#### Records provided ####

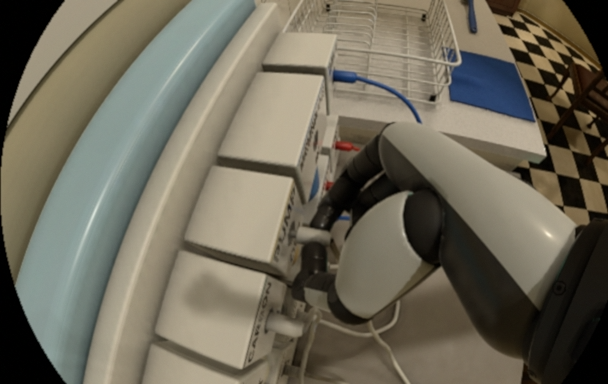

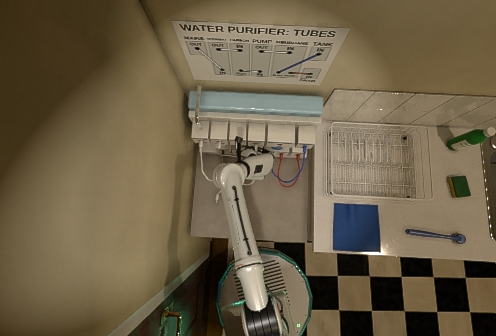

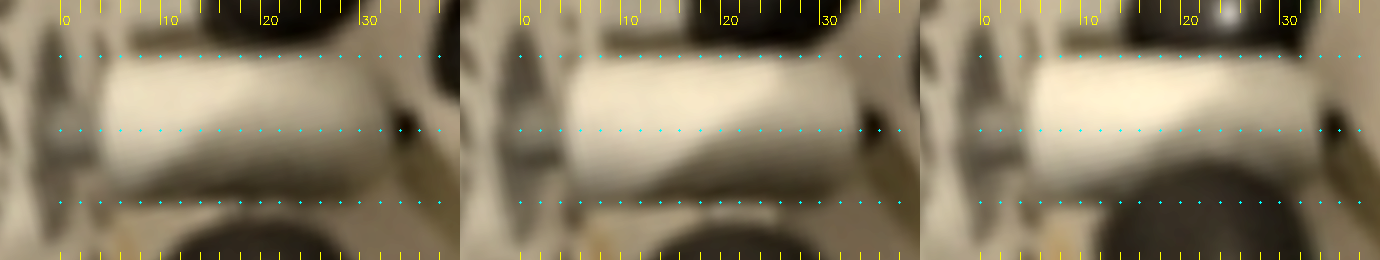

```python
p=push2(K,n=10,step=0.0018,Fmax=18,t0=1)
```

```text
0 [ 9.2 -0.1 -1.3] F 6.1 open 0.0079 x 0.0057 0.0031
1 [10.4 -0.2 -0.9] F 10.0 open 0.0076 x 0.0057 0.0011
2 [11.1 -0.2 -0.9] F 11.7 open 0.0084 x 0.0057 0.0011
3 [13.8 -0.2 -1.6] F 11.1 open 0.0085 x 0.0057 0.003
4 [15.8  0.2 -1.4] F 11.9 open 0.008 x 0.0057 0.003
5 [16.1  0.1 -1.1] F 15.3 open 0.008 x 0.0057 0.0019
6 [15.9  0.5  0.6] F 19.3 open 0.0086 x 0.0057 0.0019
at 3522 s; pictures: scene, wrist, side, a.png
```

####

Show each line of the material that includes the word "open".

0 [ 9.2 -0.1 -1.3] F 6.1 open 0.0079 x 0.0057 0.0031
1 [10.4 -0.2 -0.9] F 10.0 open 0.0076 x 0.0057 0.0011
2 [11.1 -0.2 -0.9] F 11.7 open 0.0084 x 0.0057 0.0011
3 [13.8 -0.2 -1.6] F 11.1 open 0.0085 x 0.0057 0.003
4 [15.8  0.2 -1.4] F 11.9 open 0.008 x 0.0057 0.003
5 [16.1  0.1 -1.1] F 15.3 open 0.008 x 0.0057 0.0019
6 [15.9  0.5  0.6] F 19.3 open 0.0086 x 0.0057 0.0019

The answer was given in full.